Decker’s run back to his hotel did nothing to ease his frustration. He placed towels on the floor of his room and did 150 push-ups, then the same amount of sit-ups, sweat dripping from his strong shoulders, narrow hips, and sinewy legs. He practiced several martial-arts moves, then showered and put on fresh jeans as well as a clean blue oxford-cloth shirt. His brown leather jacket covered his pistol. His stomach continued to bother him.
8
It was noon exactly when, as scheduled, Decker knocked on McKittrick’s door.
No one answered.
Decker knocked again, waited, frowned, knocked a third time, waited, frowned harder, glanced to each side along the corridor, then used the lock picks concealed in the collar of his jacket. Ten seconds later, he was in the apartment, securing the door behind him, his weapon already drawn. Had McKittrick stood him up, or had something happened to him? With painstaking caution, Decker started searching.

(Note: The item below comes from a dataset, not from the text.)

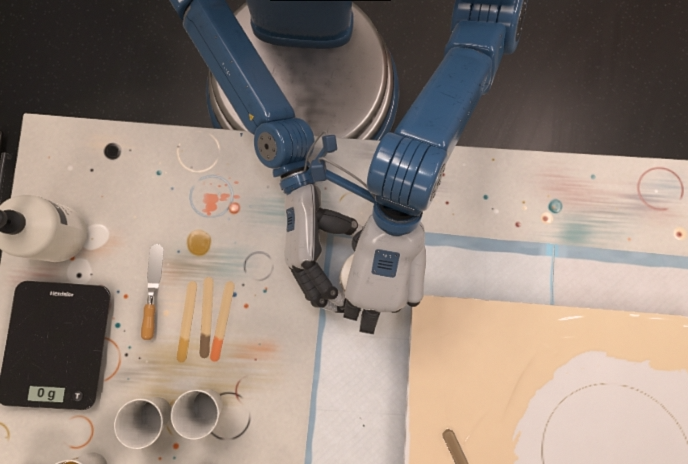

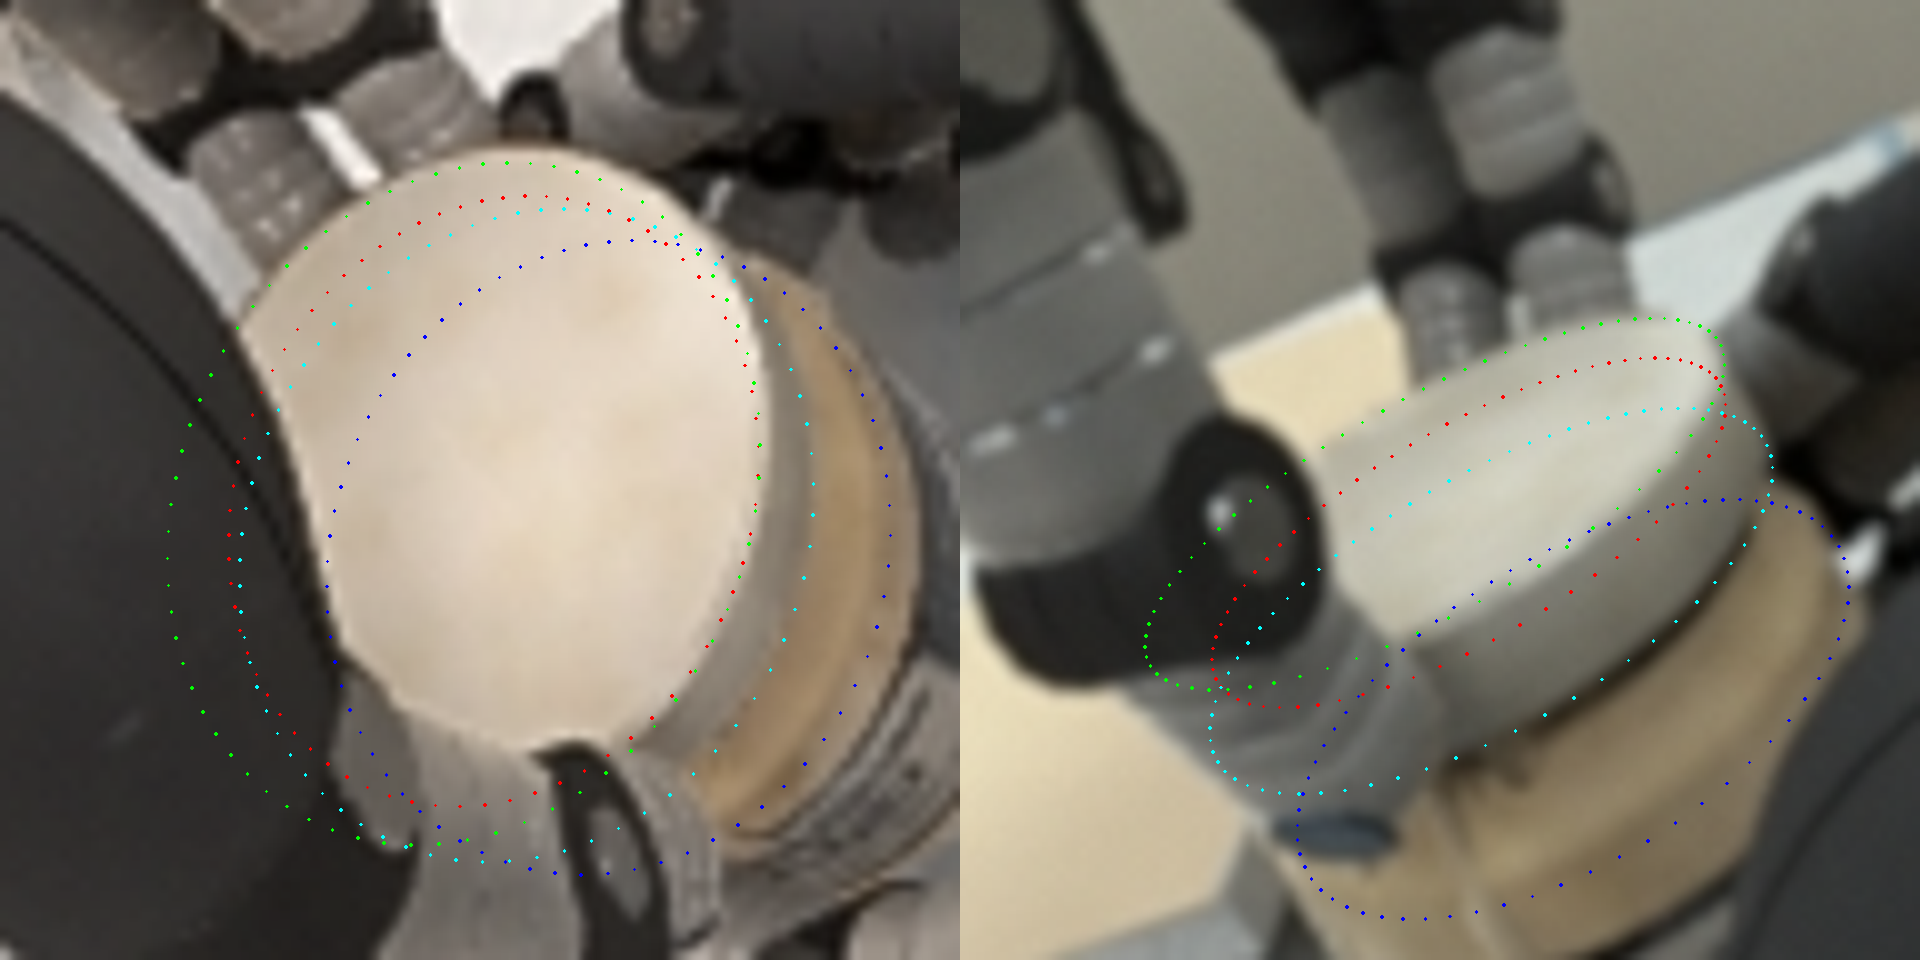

The living room was deserted. So were the bathroom, the kitchen, and the bedroom, including the closets. Decker hated closets—he never knew what might be crouching in them. His chest tight, he completed the search, sat on a padded chair in the living room, and analyzed the possibilities. Nothing in the apartment seemed out of place, but that proved nothing. McKittrick could be in trouble somewhere else. Or it could be, Decker thought for the second time that the son of a bitch stood me up.
Decker waited, in the process conducting another search of McKittrick’s apartment, this time in detail: in, under, and behind every drawer; under the mattress and the bed; under the chairs and sofa; in the light fixtures; in and behind the toilet tank.
What he found appalled him. Not only had McKittrick failed to destroy his notes after sending in his report but, as well, he had hidden the notes in a place not hard to predict— beneath shelf paper in the kitchen. Next to the names of the members of the group Decker had met the previous night, he found addresses, one of which was for the apartment building into which M
cKittrick had gone with Renata. Decker also found the address of something called the Tiber Club.
Decker memorized the information. He put the notes on a saucer, burned them, crumbled the ashes into powder, peered out the kitchen’s small window, saw the brick wall of an alley, and let a breeze scatter the ashes. Hunger fought with the discomfort in his stomach. He cut a slice from a loaf of bread, returned to the living room, and slowly ate, all the while frowning at the front door.
By then, it was two in the afternoon. Decker’s misgivings strengthened. But what should I do about them? he wondered. He could go back to the international real estate consulting firm and make an emergency telephone call to warn his supervisor that McKittrick had failed to be present at an appointment. But what would that accomplish, aside from creating the impression that Decker was determined to find fault with McKittrick? The guy’s tradecraft was sloppy—Decker had already made an issue of that. So wasn’t it likely that McKittrick had either forgotten or deliberately ignored the appointment? Maybe he was in bed with Renata right now.
If that’s the case, he might be smarter than I am, Decker thought. When was the last time I was in bed with anybody? He couldn’t remember. Because he traveled so much, he had few close female friends, all of them in his line of work. Casual pickups were out of the question—even before the spread of AIDS, Decker had avoided one-night stands on the theory that intimacy equaled vulnerability, that it didn’t make sense to let down his guard with someone he knew nothing about.